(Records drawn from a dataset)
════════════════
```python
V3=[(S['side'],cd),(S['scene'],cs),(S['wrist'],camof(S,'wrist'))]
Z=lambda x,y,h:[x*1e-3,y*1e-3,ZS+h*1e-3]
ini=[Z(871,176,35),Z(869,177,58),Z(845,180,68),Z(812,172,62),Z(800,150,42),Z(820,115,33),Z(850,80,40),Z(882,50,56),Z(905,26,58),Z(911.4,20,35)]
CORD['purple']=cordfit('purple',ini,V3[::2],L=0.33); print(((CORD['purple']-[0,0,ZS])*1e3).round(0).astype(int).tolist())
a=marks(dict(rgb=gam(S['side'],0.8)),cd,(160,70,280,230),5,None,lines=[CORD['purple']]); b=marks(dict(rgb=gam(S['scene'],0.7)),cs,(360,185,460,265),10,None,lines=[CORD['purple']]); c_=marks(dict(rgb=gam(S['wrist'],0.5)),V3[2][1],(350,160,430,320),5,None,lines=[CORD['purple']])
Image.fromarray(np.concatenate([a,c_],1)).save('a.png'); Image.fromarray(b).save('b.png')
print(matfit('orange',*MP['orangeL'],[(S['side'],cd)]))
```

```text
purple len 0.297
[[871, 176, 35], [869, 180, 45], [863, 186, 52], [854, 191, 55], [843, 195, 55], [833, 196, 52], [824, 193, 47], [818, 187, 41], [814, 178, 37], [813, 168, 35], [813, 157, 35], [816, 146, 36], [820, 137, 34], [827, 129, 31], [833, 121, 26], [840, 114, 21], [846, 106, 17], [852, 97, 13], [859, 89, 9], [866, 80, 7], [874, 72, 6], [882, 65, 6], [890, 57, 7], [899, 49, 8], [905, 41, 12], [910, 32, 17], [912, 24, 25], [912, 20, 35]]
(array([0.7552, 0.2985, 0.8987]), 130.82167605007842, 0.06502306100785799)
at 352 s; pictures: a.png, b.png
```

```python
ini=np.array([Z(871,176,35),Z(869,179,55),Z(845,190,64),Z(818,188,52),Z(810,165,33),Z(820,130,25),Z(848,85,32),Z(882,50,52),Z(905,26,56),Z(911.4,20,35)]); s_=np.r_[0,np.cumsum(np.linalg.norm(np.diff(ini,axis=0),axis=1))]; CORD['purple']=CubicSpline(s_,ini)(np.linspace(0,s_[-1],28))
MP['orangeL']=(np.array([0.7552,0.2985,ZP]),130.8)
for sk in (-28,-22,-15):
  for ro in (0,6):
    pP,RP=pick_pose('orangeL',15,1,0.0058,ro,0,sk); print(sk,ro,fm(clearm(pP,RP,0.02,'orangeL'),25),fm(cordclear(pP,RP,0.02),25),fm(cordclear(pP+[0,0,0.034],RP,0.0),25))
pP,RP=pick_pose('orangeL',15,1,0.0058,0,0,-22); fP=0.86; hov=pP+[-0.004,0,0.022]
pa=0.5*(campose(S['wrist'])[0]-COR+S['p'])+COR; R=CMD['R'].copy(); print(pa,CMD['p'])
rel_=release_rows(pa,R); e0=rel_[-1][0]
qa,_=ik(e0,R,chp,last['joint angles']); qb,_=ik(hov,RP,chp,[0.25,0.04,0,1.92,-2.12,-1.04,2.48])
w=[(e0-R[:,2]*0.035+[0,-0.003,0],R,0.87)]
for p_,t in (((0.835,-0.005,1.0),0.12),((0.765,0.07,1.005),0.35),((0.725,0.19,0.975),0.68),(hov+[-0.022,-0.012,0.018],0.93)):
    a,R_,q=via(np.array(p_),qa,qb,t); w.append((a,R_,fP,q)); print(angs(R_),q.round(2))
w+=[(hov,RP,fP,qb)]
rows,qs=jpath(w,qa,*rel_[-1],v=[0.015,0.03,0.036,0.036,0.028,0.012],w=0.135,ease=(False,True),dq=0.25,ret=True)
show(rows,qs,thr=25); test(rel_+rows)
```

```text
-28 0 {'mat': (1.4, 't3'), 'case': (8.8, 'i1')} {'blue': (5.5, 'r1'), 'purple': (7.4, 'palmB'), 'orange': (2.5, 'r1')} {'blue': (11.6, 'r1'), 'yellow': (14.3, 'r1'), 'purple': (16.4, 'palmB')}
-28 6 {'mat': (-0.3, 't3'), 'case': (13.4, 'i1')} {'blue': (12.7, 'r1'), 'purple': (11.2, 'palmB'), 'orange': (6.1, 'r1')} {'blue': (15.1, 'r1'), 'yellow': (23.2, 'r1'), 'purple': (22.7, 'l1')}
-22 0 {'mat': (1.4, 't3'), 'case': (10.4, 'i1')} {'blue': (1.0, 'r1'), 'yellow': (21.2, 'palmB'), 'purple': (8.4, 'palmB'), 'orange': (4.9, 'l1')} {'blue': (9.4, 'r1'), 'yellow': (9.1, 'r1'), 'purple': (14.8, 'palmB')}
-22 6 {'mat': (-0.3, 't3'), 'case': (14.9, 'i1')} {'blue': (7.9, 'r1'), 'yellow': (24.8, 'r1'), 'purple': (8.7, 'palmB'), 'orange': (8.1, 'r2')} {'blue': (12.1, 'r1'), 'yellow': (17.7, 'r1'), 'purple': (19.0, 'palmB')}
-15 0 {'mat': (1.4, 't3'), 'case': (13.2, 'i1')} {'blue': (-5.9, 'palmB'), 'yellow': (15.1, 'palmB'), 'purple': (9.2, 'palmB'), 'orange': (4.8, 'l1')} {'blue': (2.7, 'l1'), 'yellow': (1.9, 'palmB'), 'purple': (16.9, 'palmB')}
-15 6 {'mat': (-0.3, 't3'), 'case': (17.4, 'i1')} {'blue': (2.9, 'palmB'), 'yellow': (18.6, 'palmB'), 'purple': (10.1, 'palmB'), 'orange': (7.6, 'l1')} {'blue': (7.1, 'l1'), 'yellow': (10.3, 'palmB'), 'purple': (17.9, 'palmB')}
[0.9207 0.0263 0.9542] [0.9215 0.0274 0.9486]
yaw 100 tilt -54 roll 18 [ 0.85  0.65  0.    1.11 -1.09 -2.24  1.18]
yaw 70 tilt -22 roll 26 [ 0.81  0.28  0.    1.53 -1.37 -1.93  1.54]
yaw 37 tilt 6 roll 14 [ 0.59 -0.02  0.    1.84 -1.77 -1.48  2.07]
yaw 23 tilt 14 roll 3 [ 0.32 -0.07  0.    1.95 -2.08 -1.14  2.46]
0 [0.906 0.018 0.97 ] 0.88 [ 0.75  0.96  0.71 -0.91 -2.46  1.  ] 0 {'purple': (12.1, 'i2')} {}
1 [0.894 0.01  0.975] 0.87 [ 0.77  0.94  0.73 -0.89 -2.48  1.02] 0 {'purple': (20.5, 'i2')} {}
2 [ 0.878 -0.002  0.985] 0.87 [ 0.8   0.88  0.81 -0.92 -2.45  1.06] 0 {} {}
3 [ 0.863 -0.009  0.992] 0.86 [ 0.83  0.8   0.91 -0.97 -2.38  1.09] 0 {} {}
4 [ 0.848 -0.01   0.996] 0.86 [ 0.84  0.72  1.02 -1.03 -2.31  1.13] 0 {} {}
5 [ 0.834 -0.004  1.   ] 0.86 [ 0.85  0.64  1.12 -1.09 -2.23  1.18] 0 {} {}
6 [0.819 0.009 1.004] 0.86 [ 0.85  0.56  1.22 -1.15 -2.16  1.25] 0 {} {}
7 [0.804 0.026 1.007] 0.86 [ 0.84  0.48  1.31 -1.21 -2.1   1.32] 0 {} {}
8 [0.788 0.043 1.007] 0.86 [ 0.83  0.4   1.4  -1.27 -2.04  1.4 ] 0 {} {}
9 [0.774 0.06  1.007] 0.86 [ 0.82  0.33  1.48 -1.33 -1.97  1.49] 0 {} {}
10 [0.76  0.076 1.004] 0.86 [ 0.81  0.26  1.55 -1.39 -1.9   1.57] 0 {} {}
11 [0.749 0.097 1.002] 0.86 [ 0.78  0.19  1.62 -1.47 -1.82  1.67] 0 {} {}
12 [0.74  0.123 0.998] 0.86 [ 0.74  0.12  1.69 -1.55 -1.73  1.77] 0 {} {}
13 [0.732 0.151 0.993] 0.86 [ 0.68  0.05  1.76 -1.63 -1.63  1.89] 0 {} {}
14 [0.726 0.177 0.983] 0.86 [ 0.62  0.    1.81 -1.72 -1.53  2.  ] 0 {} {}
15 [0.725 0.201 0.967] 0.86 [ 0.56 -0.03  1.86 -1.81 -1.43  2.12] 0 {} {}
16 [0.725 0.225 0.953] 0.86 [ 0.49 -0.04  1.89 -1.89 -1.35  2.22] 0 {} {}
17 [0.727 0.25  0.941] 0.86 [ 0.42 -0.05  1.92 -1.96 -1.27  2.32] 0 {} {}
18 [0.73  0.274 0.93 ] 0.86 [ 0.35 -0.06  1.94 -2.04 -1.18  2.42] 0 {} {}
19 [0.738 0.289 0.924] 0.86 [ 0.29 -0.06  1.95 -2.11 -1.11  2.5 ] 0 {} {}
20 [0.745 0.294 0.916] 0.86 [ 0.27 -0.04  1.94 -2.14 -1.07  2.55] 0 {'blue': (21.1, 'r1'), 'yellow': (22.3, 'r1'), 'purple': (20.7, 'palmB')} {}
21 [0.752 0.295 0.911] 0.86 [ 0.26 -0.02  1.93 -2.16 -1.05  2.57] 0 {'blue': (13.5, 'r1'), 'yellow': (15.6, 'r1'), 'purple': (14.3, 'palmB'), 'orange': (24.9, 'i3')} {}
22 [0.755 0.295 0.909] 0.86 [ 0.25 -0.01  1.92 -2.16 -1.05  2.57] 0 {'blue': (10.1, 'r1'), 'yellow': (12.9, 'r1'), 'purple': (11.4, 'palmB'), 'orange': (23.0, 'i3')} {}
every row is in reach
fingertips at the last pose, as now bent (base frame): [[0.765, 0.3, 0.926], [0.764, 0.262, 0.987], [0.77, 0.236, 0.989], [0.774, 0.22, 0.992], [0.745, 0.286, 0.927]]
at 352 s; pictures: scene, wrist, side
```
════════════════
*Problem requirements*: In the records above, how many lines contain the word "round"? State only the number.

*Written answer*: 2